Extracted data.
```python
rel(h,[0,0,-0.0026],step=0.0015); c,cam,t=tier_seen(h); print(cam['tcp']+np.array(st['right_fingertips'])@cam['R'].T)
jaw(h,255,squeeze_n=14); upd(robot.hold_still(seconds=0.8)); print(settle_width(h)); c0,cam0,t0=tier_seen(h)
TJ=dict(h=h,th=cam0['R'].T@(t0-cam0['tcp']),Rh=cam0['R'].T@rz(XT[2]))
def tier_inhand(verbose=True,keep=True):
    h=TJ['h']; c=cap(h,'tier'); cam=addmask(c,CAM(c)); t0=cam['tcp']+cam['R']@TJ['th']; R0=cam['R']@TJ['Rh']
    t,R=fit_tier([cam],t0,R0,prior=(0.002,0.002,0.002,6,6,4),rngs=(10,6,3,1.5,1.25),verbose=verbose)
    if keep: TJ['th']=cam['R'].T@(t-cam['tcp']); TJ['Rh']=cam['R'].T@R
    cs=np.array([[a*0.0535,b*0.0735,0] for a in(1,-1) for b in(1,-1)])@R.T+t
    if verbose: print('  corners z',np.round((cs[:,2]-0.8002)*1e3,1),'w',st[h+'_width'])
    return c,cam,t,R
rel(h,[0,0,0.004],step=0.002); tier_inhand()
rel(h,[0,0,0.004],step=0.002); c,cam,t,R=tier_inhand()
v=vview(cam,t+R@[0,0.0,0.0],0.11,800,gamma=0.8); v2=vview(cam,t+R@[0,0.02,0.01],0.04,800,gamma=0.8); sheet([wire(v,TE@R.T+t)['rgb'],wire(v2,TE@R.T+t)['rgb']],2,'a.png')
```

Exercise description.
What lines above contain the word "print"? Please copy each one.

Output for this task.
rel(h,[0,0,-0.0026],step=0.0015); c,cam,t=tier_seen(h); print(cam['tcp']+np.array(st['right_fingertips'])@cam['R'].T)
jaw(h,255,squeeze_n=14); upd(robot.hold_still(seconds=0.8)); print(settle_width(h)); c0,cam0,t0=tier_seen(h)
    if verbose: print('  corners z',np.round((cs[:,2]-0.8002)*1e3,1),'w',st[h+'_width'])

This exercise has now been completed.